Structure and sensory physiology of the leg scolopidial organs in Mantophasmatodea and their role in vibrational communication.

Individuals of the insect order Mantophasmatodea use species-specific substrate vibration signals for mate recognition and location. In insects, substrate vibration is detected by mechanoreceptors in the legs, the scolopidial organs. In this study we give a first detailed overview of the structure, sensory sensitivity, and function of the leg scolopidial organs in two species of Mantophasmatodea and discuss their significance for vibrational communication. The structure and number of the organs are documented using light microscopy, SEM, and x-ray microtomography.

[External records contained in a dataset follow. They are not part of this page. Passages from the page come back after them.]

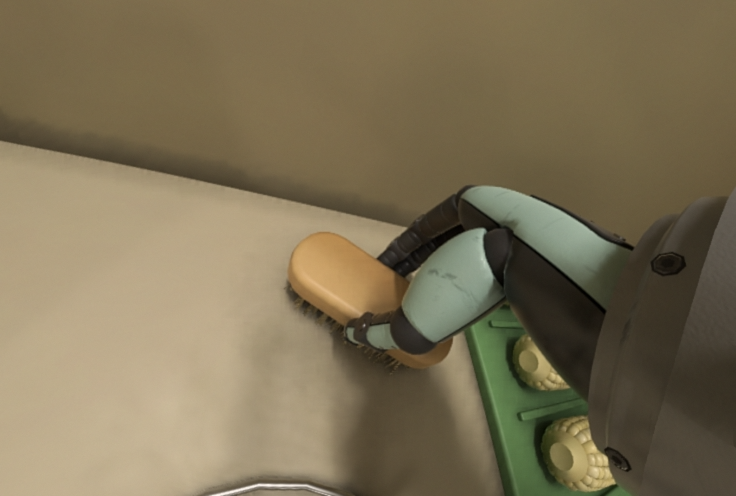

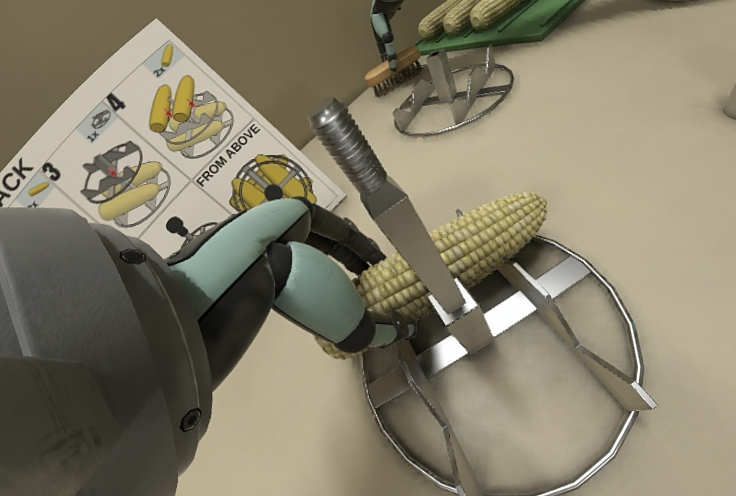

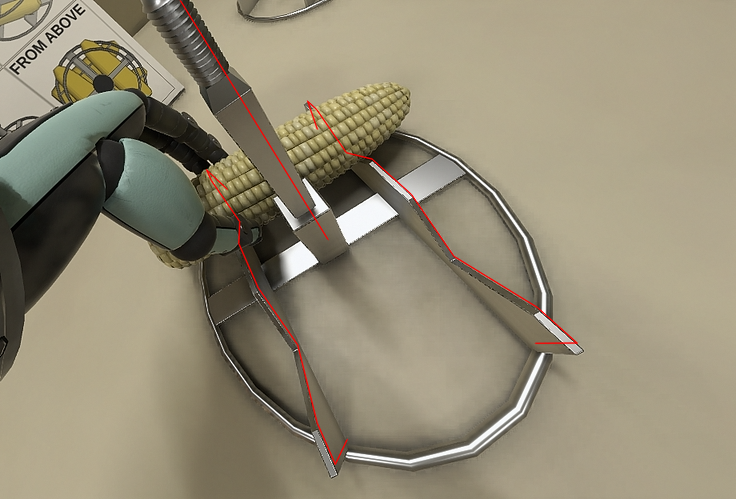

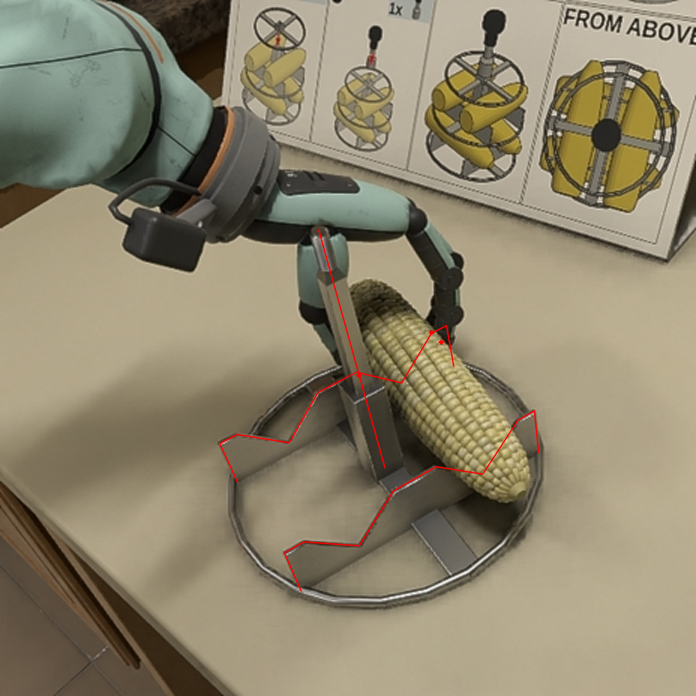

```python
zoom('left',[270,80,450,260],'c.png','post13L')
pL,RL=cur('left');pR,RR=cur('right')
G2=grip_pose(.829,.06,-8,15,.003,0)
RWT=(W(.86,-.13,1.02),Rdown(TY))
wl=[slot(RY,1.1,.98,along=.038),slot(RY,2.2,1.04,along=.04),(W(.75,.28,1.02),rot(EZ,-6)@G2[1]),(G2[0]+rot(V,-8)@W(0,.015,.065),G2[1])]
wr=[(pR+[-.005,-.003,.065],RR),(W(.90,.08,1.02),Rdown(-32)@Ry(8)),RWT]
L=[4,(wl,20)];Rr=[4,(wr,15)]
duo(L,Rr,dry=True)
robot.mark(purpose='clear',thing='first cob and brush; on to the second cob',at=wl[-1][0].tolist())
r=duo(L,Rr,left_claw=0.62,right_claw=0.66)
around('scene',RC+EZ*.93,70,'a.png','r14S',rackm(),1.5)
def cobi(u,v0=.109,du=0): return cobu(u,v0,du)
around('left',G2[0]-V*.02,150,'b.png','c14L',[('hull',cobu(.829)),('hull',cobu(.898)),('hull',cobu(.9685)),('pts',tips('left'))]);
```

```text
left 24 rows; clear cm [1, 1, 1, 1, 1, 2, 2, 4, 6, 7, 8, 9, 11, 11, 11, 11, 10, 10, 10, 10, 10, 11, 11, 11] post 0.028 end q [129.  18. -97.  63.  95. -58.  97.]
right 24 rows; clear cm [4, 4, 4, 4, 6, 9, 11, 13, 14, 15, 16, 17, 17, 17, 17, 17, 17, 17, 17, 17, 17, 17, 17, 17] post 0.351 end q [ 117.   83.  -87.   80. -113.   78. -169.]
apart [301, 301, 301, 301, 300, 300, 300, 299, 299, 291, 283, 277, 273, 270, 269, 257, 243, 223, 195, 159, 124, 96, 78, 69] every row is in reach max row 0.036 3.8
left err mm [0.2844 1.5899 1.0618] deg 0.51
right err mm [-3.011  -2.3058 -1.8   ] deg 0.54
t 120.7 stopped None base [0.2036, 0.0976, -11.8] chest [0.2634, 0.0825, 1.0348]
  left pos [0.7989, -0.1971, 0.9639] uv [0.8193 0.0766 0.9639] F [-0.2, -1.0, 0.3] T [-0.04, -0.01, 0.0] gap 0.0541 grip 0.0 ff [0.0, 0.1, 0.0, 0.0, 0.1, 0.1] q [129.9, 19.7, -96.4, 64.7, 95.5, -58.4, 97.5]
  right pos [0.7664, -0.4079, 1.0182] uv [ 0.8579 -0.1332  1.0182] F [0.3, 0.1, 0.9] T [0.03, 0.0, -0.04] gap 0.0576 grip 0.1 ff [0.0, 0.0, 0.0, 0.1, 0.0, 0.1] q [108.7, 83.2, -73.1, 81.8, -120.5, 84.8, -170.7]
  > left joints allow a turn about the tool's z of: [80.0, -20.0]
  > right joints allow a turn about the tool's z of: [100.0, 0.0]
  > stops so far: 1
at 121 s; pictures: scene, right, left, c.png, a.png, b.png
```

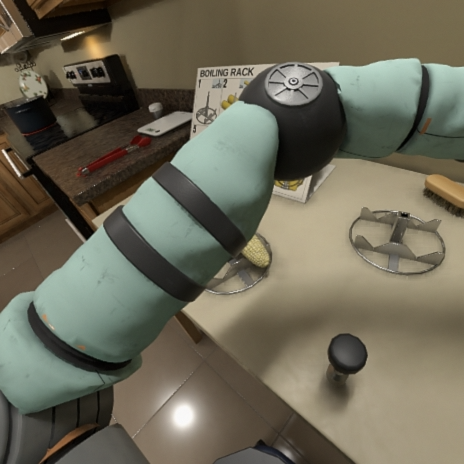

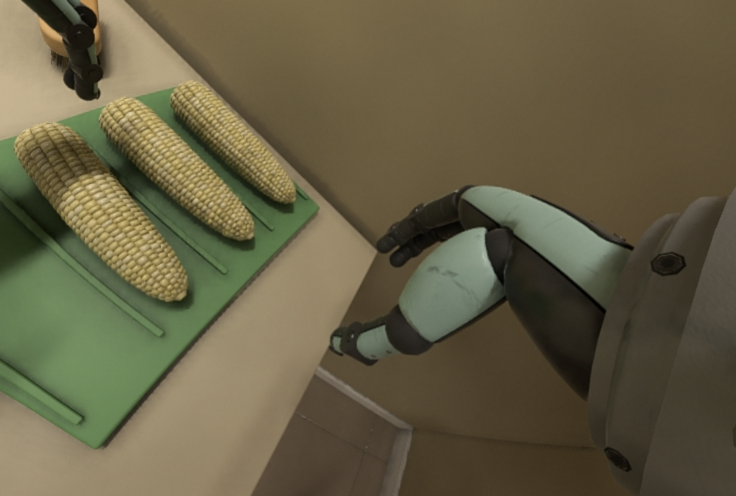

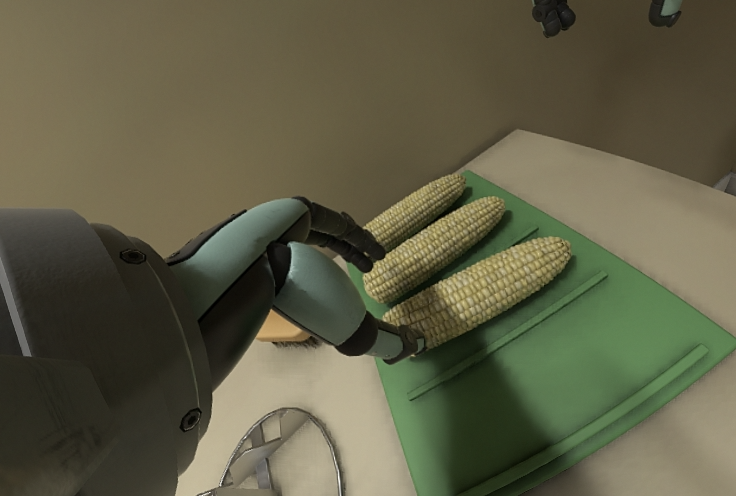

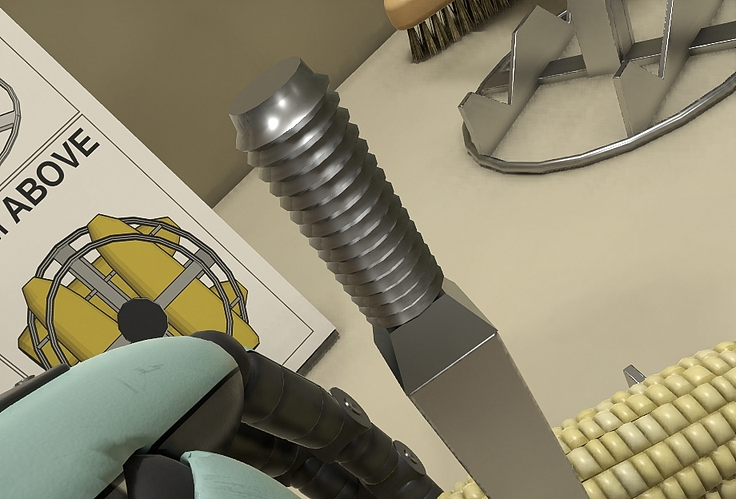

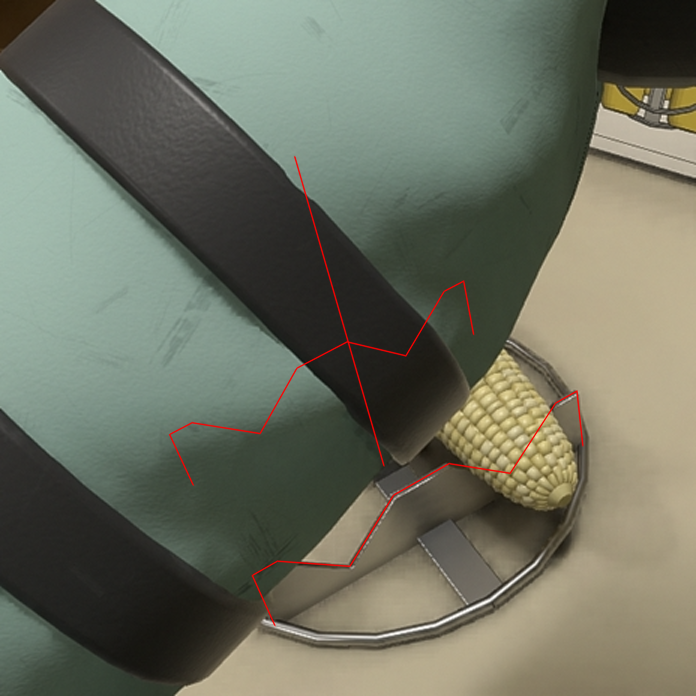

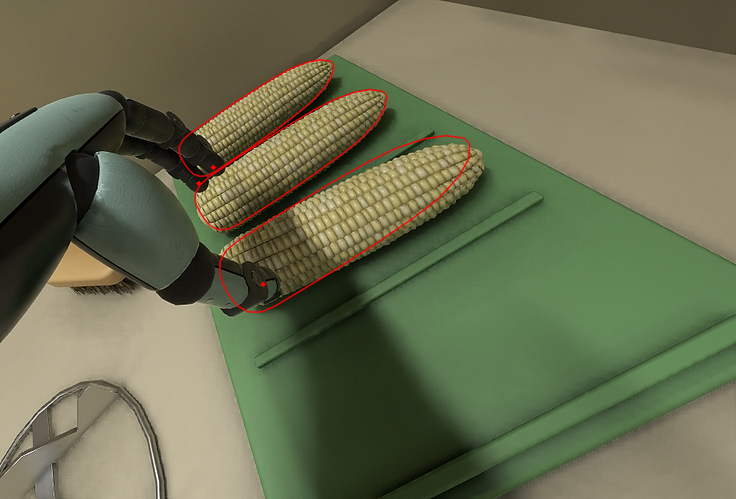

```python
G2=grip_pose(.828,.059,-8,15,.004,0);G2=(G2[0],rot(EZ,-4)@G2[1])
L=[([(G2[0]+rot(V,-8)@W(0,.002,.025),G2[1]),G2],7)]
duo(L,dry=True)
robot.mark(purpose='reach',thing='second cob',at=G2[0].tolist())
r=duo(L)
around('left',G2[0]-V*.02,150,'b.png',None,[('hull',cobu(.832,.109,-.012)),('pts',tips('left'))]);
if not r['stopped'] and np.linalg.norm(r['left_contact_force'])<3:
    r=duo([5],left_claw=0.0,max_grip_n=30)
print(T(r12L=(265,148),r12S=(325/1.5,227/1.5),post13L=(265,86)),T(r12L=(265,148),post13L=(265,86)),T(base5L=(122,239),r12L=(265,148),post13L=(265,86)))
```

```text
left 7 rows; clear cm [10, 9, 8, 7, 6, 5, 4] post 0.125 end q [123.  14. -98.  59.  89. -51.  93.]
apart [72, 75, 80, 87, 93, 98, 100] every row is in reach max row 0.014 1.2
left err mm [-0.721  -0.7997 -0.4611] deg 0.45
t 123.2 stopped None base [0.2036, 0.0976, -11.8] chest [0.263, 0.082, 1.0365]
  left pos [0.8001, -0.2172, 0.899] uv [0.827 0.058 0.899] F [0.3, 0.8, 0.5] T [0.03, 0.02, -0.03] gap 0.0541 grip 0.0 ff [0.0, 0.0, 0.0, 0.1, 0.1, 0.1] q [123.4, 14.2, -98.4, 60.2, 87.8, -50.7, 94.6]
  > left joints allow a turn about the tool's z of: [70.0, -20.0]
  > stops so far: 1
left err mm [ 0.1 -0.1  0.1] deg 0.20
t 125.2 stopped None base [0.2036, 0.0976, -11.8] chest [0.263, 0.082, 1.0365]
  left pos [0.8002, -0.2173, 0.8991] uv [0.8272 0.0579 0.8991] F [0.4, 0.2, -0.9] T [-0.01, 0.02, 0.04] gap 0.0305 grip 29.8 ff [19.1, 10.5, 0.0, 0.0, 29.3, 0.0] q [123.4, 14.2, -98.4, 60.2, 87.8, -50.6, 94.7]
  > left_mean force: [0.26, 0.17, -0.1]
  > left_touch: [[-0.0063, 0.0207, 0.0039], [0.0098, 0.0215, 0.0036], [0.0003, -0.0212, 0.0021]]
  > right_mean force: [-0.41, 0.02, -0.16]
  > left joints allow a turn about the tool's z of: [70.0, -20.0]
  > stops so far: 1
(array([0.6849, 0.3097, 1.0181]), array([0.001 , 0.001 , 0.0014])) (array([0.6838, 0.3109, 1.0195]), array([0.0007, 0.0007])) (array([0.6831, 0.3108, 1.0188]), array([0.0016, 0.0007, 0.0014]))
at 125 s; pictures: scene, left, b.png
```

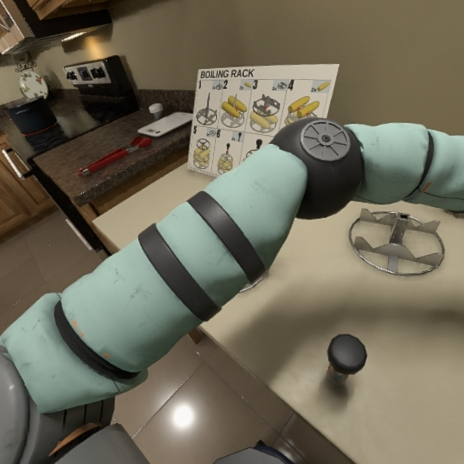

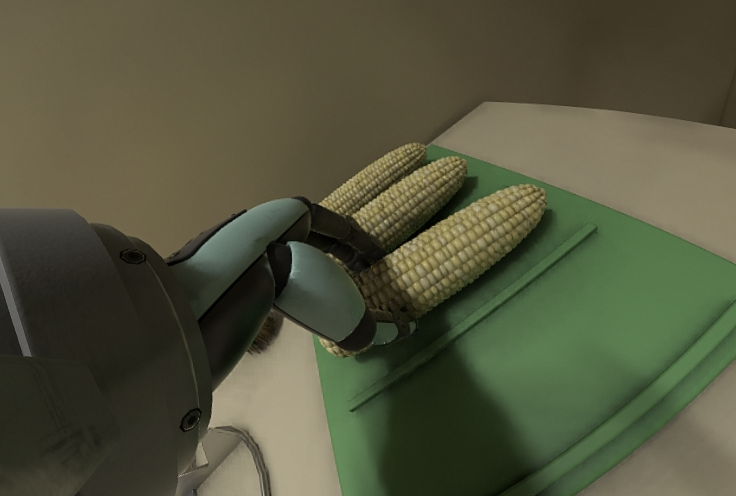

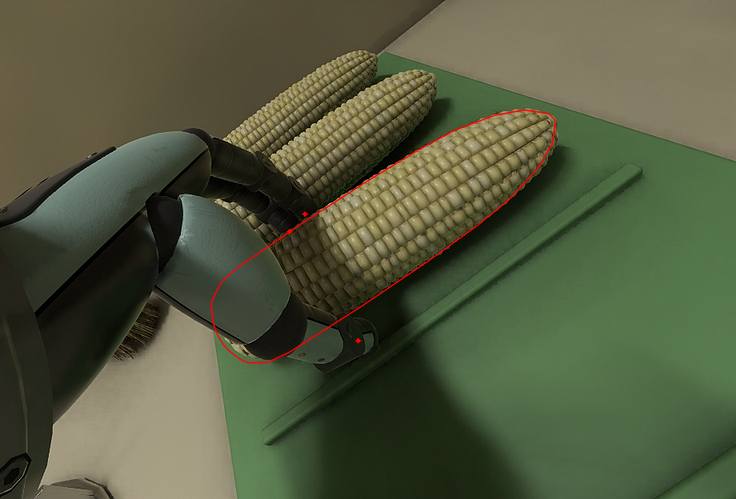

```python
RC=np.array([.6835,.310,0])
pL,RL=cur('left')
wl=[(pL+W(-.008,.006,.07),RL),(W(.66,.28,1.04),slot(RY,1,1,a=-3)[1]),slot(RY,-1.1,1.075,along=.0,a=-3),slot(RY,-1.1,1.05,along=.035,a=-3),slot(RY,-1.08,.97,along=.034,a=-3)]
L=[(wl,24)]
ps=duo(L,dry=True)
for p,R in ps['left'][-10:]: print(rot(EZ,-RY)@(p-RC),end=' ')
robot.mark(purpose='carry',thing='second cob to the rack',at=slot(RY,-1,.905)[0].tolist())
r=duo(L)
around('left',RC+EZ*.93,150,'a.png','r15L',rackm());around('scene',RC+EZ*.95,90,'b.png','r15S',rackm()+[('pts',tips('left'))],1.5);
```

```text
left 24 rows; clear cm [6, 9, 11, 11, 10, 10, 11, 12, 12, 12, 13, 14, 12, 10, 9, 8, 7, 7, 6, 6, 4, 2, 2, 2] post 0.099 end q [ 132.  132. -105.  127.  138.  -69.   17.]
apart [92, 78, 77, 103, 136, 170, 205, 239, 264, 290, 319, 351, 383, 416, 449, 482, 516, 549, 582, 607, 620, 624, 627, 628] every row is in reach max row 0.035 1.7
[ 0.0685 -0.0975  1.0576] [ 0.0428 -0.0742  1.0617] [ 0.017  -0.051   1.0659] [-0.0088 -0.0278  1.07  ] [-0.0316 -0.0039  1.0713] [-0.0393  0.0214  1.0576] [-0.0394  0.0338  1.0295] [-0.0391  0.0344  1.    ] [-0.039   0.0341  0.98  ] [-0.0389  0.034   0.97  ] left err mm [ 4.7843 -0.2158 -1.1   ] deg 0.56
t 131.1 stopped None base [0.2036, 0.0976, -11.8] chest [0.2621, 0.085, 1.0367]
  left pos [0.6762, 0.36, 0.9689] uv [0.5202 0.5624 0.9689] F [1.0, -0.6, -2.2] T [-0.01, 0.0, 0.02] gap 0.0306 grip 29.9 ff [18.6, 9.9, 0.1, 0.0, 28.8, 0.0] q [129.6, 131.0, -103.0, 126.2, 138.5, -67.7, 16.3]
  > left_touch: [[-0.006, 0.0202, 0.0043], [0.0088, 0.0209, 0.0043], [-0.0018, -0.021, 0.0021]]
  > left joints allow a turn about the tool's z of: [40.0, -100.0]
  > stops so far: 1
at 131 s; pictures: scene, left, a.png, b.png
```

Five scolopidial organs were found in each leg of male and female Mantophasmatodea: a femoral chordotonal organ, subgenual organ, tibial distal organ, tibio-tarsal scolopidial organ, and tarso-pretarsal scolopidial organ. The femoral chordotonal organ, consisting of two separate scoloparia, corresponds anatomically to the organ of a stonefly (Nemoura variegata) while the subgenual organ complex resembles the very sensitive organs of the cockroach Periplatena americana (Blattodea). Extracellular recordings from the leg nerve revealed that the leg scolopidial organs of Mantophasmatodea are very sensitive vibration receptors, especially for low-frequency vibrations. The dominant frequencies of the vibratory communication signals of Mantophasmatodea, acquired from an individual drumming on eight different substrates, fall in the frequency range where the scolopidial organs are most sensitive.